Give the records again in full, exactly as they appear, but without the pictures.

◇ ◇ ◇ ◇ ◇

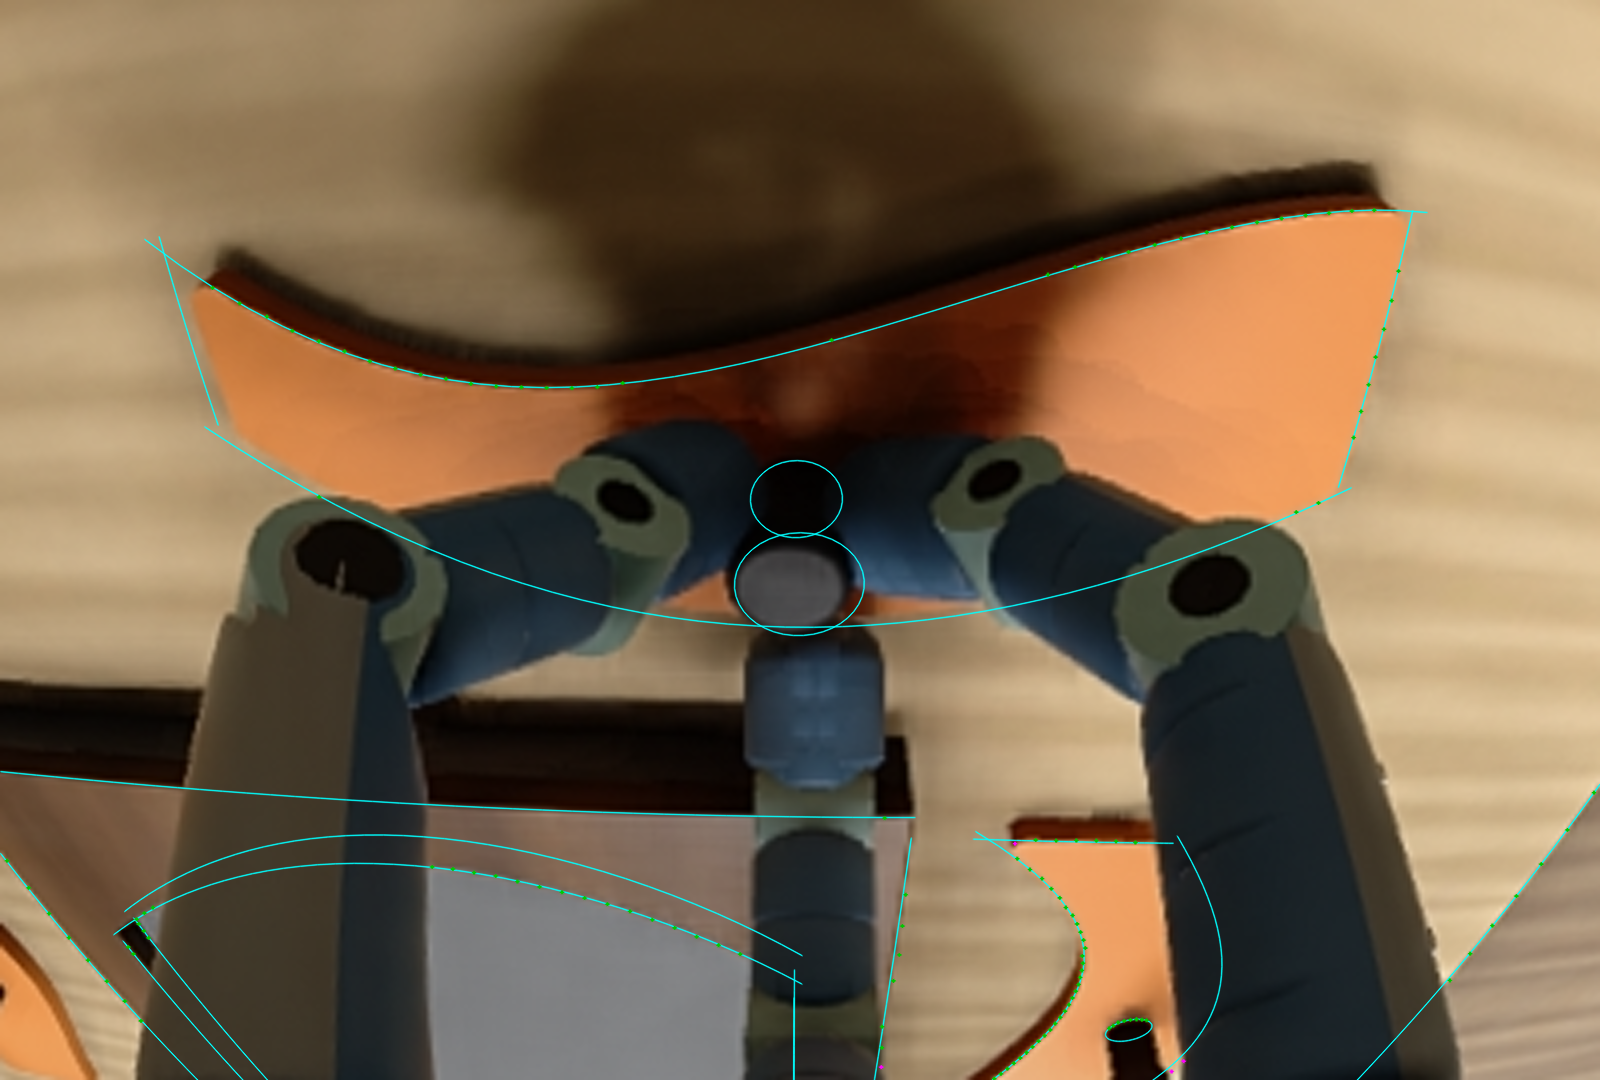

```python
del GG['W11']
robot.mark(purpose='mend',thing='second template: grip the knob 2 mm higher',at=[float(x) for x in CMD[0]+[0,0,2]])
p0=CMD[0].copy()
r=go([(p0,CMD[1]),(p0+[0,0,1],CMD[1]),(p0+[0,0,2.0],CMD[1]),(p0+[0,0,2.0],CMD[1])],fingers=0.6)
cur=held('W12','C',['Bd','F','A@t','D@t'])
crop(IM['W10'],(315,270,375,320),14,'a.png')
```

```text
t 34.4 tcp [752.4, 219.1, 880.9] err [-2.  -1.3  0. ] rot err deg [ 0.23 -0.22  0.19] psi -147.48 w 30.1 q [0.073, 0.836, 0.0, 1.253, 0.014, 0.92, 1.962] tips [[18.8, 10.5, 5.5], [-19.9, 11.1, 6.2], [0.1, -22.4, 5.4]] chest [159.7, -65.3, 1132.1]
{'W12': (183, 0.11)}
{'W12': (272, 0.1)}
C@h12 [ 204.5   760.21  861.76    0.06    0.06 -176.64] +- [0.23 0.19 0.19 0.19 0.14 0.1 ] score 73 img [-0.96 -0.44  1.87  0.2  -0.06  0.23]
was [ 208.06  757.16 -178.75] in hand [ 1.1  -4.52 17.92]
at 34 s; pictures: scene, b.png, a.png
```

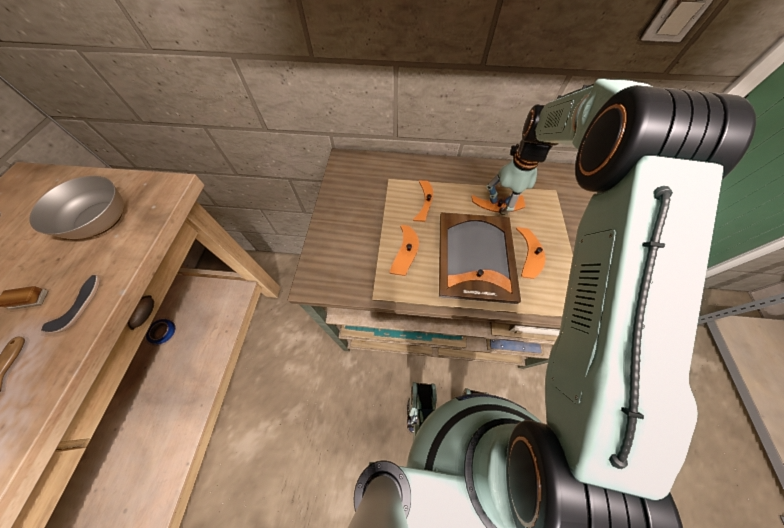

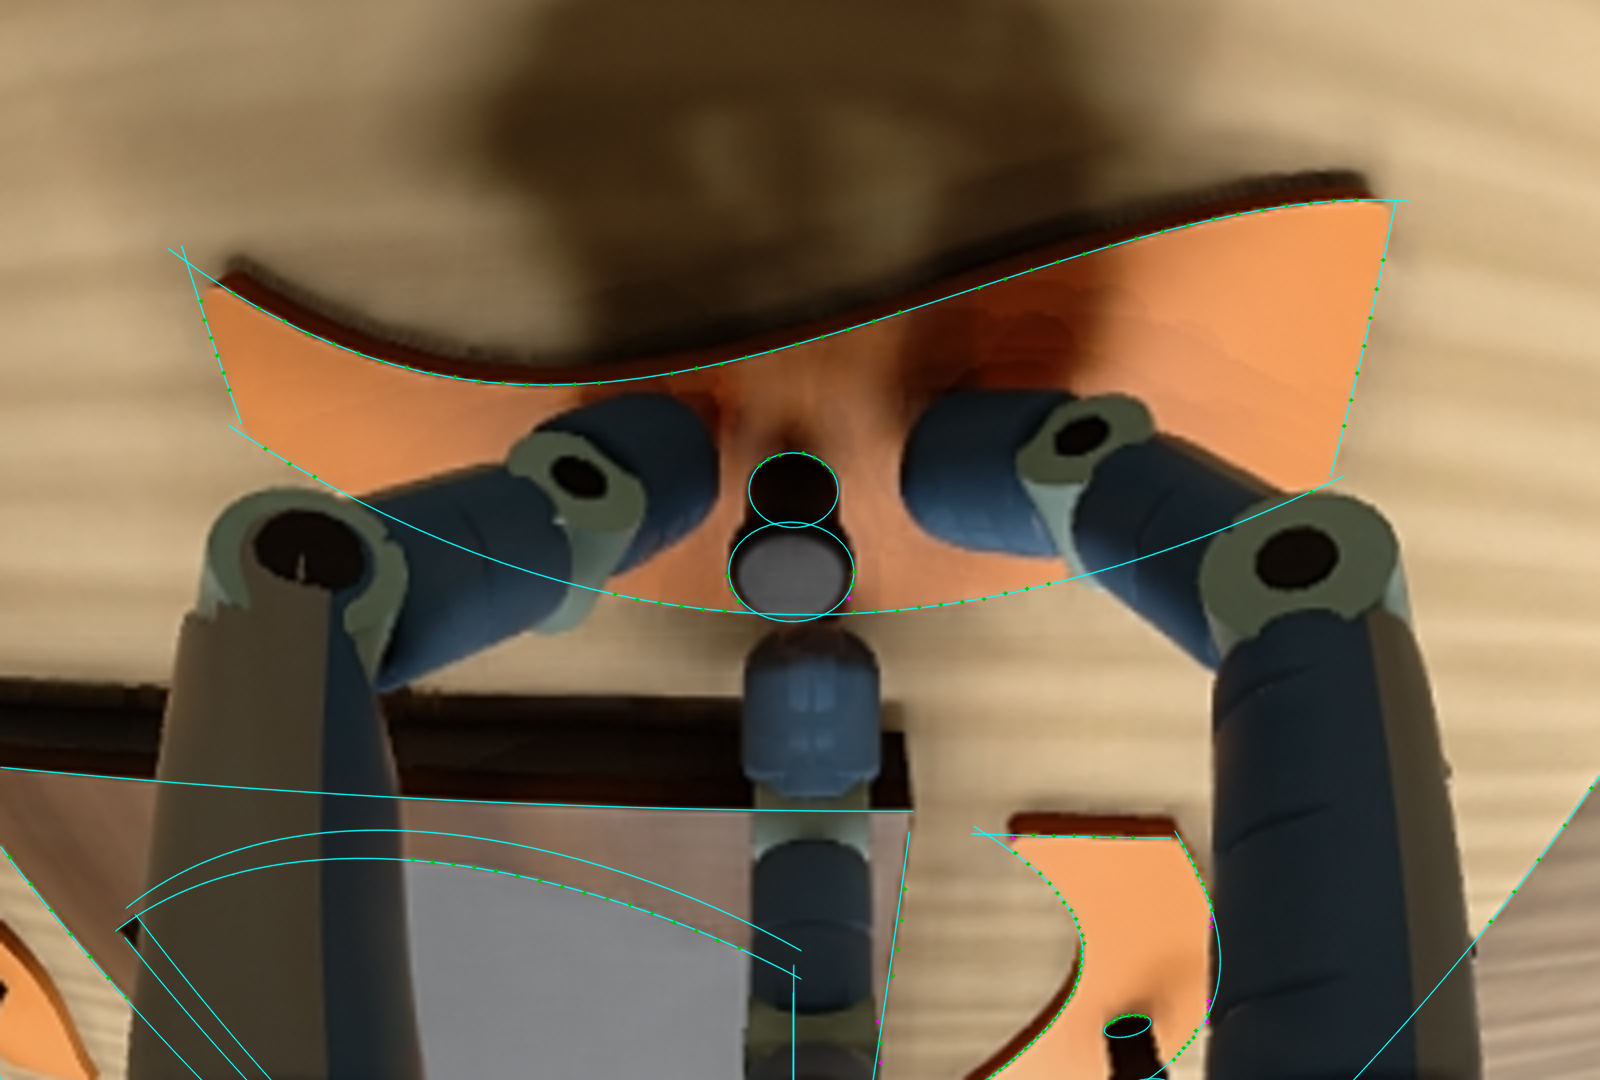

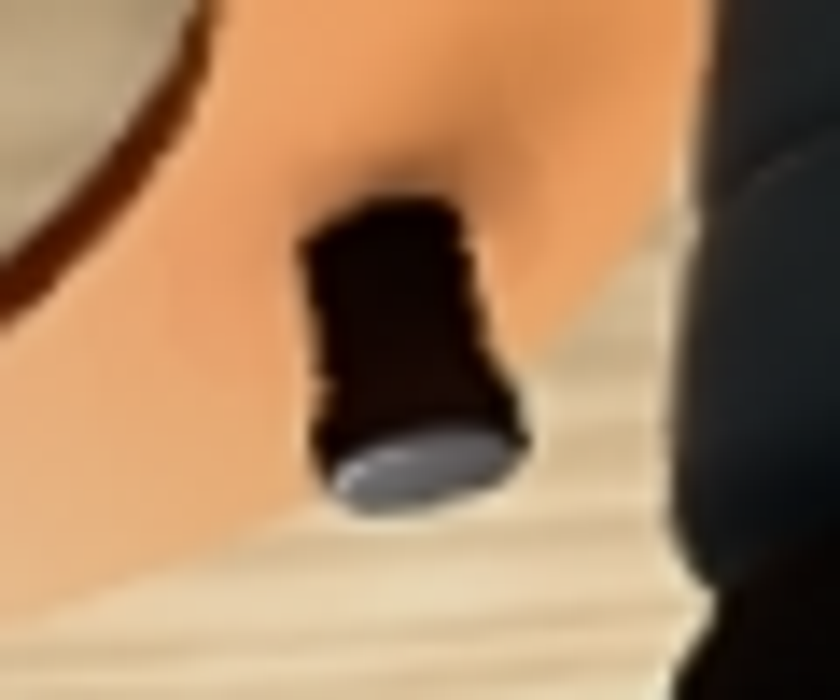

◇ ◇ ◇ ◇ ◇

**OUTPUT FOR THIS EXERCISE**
```python
del GG['W11']
robot.mark(purpose='mend',thing='second template: grip the knob 2 mm higher',at=[float(x) for x in CMD[0]+[0,0,2]])
p0=CMD[0].copy()
r=go([(p0,CMD[1]),(p0+[0,0,1],CMD[1]),(p0+[0,0,2.0],CMD[1]),(p0+[0,0,2.0],CMD[1])],fingers=0.6)
cur=held('W12','C',['Bd','F','A@t','D@t'])
crop(IM['W10'],(315,270,375,320),14,'a.png')
```

```text
t 34.4 tcp [752.4, 219.1, 880.9] err [-2.  -1.3  0. ] rot err deg [ 0.23 -0.22  0.19] psi -147.48 w 30.1 q [0.073, 0.836, 0.0, 1.253, 0.014, 0.92, 1.962] tips [[18.8, 10.5, 5.5], [-19.9, 11.1, 6.2], [0.1, -22.4, 5.4]] chest [159.7, -65.3, 1132.1]
{'W12': (183, 0.11)}
{'W12': (272, 0.1)}
C@h12 [ 204.5   760.21  861.76    0.06    0.06 -176.64] +- [0.23 0.19 0.19 0.19 0.14 0.1 ] score 73 img [-0.96 -0.44  1.87  0.2  -0.06  0.23]
was [ 208.06  757.16 -178.75] in hand [ 1.1  -4.52 17.92]
at 34 s; pictures: scene, b.png, a.png
```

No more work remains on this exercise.